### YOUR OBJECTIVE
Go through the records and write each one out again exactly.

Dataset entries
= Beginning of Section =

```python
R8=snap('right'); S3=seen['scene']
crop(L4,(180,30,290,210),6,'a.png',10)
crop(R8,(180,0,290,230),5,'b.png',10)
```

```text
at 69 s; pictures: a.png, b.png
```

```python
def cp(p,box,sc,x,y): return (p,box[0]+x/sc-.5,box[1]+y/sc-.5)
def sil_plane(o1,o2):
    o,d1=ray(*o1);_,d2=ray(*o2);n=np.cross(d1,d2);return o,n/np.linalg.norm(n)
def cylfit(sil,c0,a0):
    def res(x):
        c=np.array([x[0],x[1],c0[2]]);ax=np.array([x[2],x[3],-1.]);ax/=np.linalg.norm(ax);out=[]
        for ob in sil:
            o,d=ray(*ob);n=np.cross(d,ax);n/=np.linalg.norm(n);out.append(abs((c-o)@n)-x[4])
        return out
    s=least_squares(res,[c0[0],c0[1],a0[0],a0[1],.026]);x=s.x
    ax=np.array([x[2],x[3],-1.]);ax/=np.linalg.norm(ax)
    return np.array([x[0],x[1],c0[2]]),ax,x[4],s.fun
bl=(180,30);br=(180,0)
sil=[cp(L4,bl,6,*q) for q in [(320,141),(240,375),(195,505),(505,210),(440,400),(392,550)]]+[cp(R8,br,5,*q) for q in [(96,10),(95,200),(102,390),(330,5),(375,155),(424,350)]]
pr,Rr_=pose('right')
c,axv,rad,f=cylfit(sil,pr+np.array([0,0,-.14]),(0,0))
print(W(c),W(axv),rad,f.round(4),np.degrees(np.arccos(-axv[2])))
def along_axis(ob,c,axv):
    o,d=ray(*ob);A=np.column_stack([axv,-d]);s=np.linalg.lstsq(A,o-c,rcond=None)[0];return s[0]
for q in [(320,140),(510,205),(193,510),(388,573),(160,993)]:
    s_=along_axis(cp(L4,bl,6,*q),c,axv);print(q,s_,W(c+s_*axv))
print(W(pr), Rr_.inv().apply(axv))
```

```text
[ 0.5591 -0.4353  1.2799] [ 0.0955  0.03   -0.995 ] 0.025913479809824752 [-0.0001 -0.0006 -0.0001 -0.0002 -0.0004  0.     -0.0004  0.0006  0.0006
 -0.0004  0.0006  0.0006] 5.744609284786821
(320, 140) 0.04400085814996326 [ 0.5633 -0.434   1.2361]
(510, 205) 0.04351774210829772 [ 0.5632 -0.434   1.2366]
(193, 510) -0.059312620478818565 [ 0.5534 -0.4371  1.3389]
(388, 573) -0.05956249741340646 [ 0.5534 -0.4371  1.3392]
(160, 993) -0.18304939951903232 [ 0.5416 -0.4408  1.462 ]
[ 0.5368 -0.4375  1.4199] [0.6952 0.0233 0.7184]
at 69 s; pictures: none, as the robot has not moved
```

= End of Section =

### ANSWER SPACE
```python
R8=snap('right'); S3=seen['scene']
crop(L4,(180,30,290,210),6,'a.png',10)
crop(R8,(180,0,290,230),5,'b.png',10)
```

```text
at 69 s; pictures: a.png, b.png
```

```python
def cp(p,box,sc,x,y): return (p,box[0]+x/sc-.5,box[1]+y/sc-.5)
def sil_plane(o1,o2):
    o,d1=ray(*o1);_,d2=ray(*o2);n=np.cross(d1,d2);return o,n/np.linalg.norm(n)
def cylfit(sil,c0,a0):
    def res(x):
        c=np.array([x[0],x[1],c0[2]]);ax=np.array([x[2],x[3],-1.]);ax/=np.linalg.norm(ax);out=[]
        for ob in sil:
            o,d=ray(*ob);n=np.cross(d,ax);n/=np.linalg.norm(n);out.append(abs((c-o)@n)-x[4])
        return out
    s=least_squares(res,[c0[0],c0[1],a0[0],a0[1],.026]);x=s.x
    ax=np.array([x[2],x[3],-1.]);ax/=np.linalg.norm(ax)
    return np.array([x[0],x[1],c0[2]]),ax,x[4],s.fun
bl=(180,30);br=(180,0)
sil=[cp(L4,bl,6,*q) for q in [(320,141),(240,375),(195,505),(505,210),(440,400),(392,550)]]+[cp(R8,br,5,*q) for q in [(96,10),(95,200),(102,390),(330,5),(375,155),(424,350)]]
pr,Rr_=pose('right')
c,axv,rad,f=cylfit(sil,pr+np.array([0,0,-.14]),(0,0))
print(W(c),W(axv),rad,f.round(4),np.degrees(np.arccos(-axv[2])))
def along_axis(ob,c,axv):
    o,d=ray(*ob);A=np.column_stack([axv,-d]);s=np.linalg.lstsq(A,o-c,rcond=None)[0];return s[0]
for q in [(320,140),(510,205),(193,510),(388,573),(160,993)]:
    s_=along_axis(cp(L4,bl,6,*q),c,axv);print(q,s_,W(c+s_*axv))
print(W(pr), Rr_.inv().apply(axv))
```

```text
[ 0.5591 -0.4353  1.2799] [ 0.0955  0.03   -0.995 ] 0.025913479809824752 [-0.0001 -0.0006 -0.0001 -0.0002 -0.0004  0.     -0.0004  0.0006  0.0006
 -0.0004  0.0006  0.0006] 5.744609284786821
(320, 140) 0.04400085814996326 [ 0.5633 -0.434   1.2361]
(510, 205) 0.04351774210829772 [ 0.5632 -0.434   1.2366]
(193, 510) -0.059312620478818565 [ 0.5534 -0.4371  1.3389]
(388, 573) -0.05956249741340646 [ 0.5534 -0.4371  1.3392]
(160, 993) -0.18304939951903232 [ 0.5416 -0.4408  1.462 ]
[ 0.5368 -0.4375  1.4199] [0.6952 0.0233 0.7184]
at 69 s; pictures: none, as the robot has not moved
```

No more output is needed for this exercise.